There are two parts to this, number one: playing video games casually and being called out or tested because you obviously don't know as much as your male counterparts and number two, working in the video game industry and people assuming you got your job because of who your dating or you were hired based on looks. This happens a lot in the streaming industry and on Twitch a lot but that is a whole other issue we can delve into later.
And yes, this happens in every industry, but we are going to be focusing on the video game industry because the focus is looking into "girl gamers" and how the stigma around them should be erased.
Now, I'm not an avid video game player. I don't spend all day every day playing games because I'm busy. Even though I would love to spend every day playing games, I'm not good enough to be a Twitch streamer, but on my days off I occasionally have that urge to play something. So I do. My boyfriend is a huge video game fan and spends all his free time playing every type of game which has started to rub off on me.
So last week I was playing League of Legends (a MOBA type game for those who are unaware, which is a multiplayer online battle arena) and a group of guys invited me to join their group because they liked how well I had played in the last game. They immediately started referring to me as a guy and using him pronouns in chat.
I'd like to point out that my League username is "xemixcatx" which might be one of the most girl-orientated usernames I can think of. Nonetheless, they continued calling me a dude for the rest of the night.
And that got me thinking, there isn't even a small possibility in these guys' minds that I'm a girl. I'm playing a girl character with an entirely female username and these guys still can't even fathom that I'm not a guy like them.
I don't have a problem with that – what I have a problem with is that if I did reveal myself to them as a girl, all my mistakes would be because I was a girl and I didn't know what I was doing instead of it being their mistake or someone on the enemy team. Or, they would start throwing a million questions at me in order to prove that I knew nothing about the game or that I shouldn't even be playing in the first place.
Earlier in the spring semester, my boyfriend, one of our close friends, and I all got really into playing Magic the Gathering. Once or twice a week we would drive down to the card shop in Waterford Lakes and play a few games either by ourselves or with other people that wanted to play. And about 50% of the time the guy that would join us and play a few games would end up trying to explain the game to me even though I had been playing for as long as my boyfriend and our other friend.
That in itself proves to me that some guys (not all guys because many guys are extremely welcoming to girl gamers that want to get involved in playing any type of game) do not understand that girls can be as dedicated and as interested in nerdy type games as themselves.
That leads into the second point: many people end up assuming that a girl got her job in the video game industry because of her looks or someone that she already knew that was in the industry before her.
Guess what? Most of the time, girls in the industry are hired based on their talent and abilities and the fact that they are also good looking has little to nothing to do with them getting hired.
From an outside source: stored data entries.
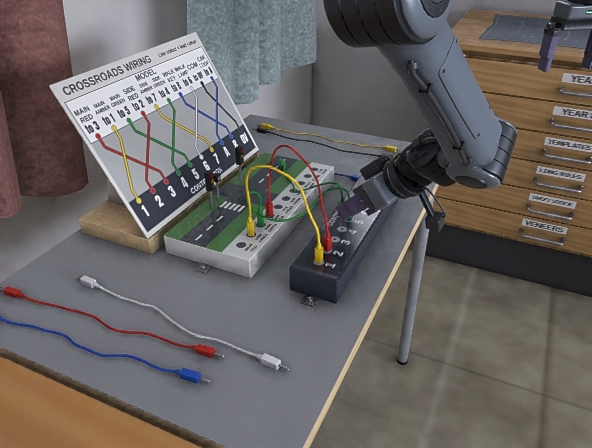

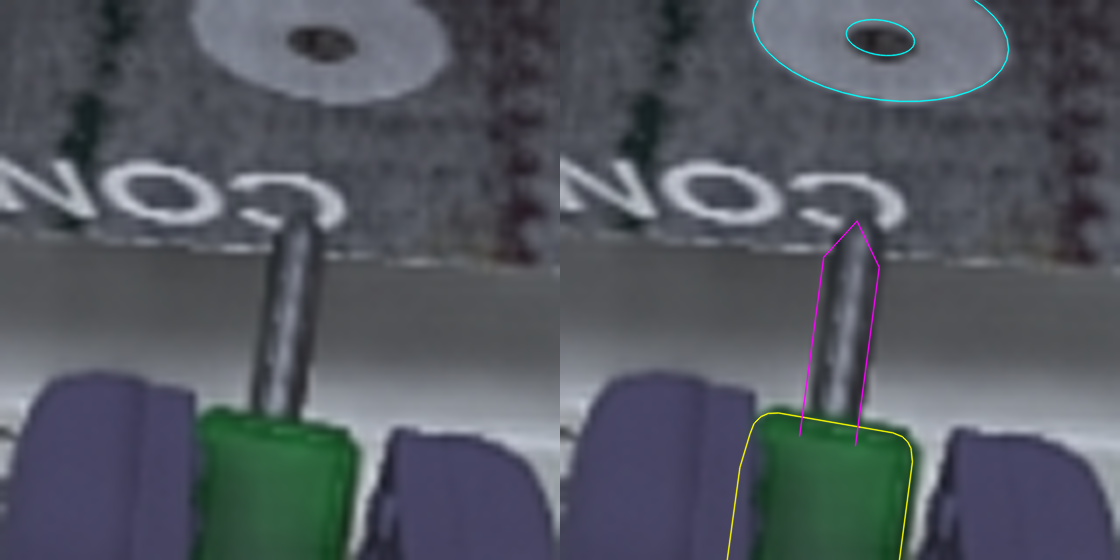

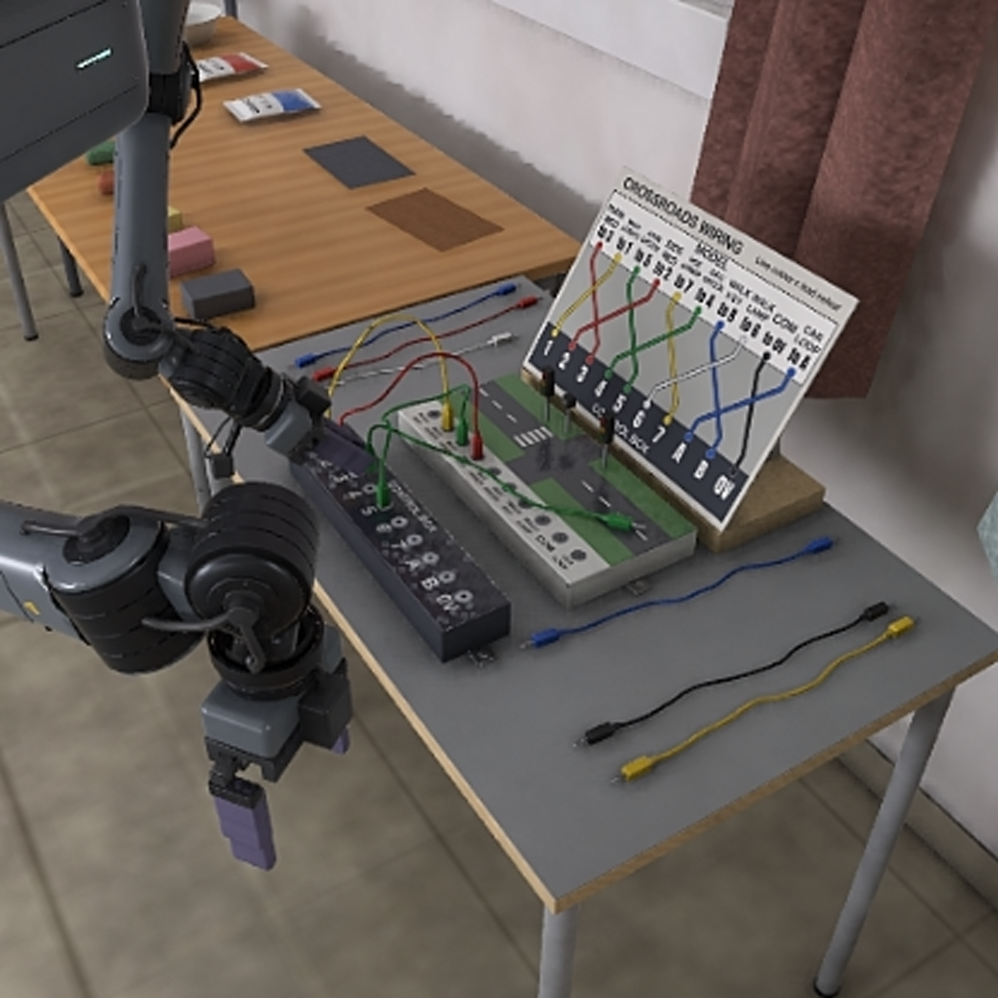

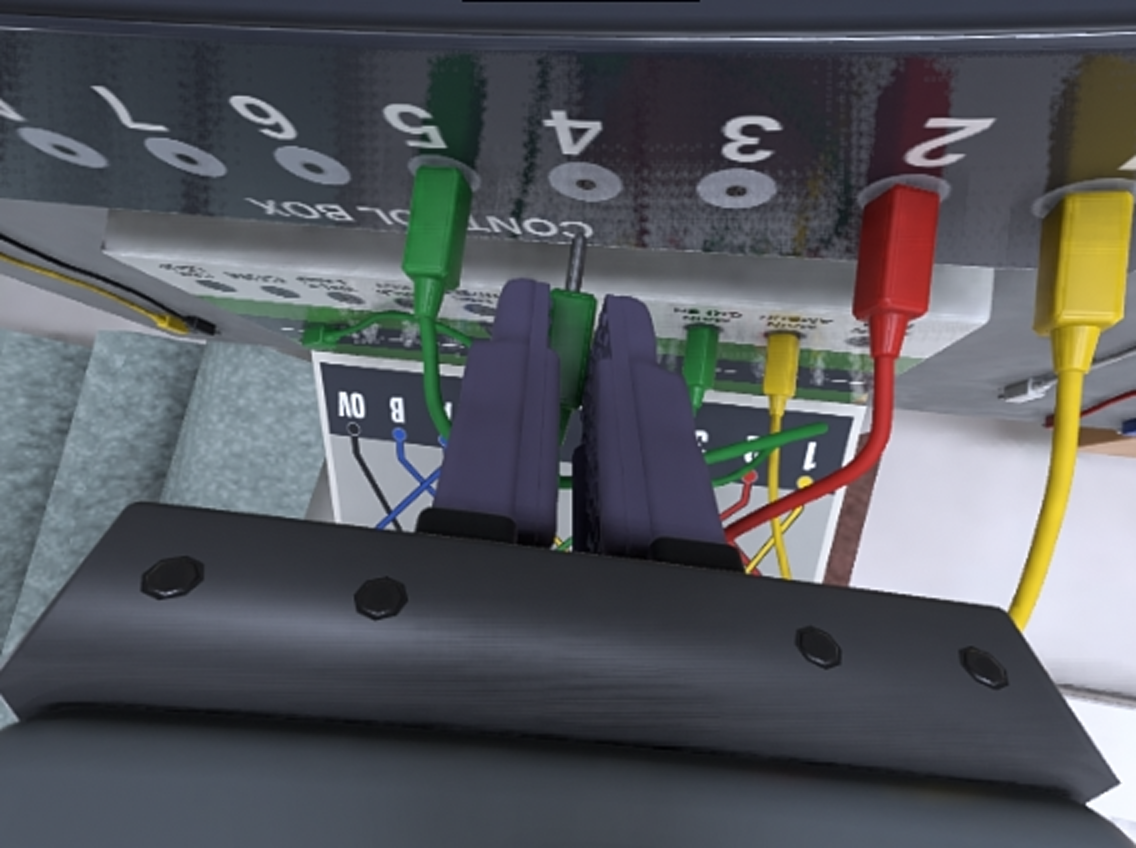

But it is hard for some guys to understand this because all they see is that they got beat out for a job by a girl and that emasculates them, so they have to take out their rage on the girl instead of realizing that sometimes you're not going to get the job.
There are a number of incredibly talented women in the video game industry that work tirelessly and endlessly to create the content for their readers and viewers. They travel multiple times in a week, spend six hours working on their latest review, and finish editing their videos just minutes before they're supposed to go live, all to keep their readers and viewers happy, and because they love what they're doing with their job.
At the end of the day, video games may seem too nerdy or weird for girls to like or even have a small interest in, but they exist. Women are branching out and taking over the video game industry because they're tired of competing with men who don't feel like women could ever have an interest in video games or working in such a competitive industry.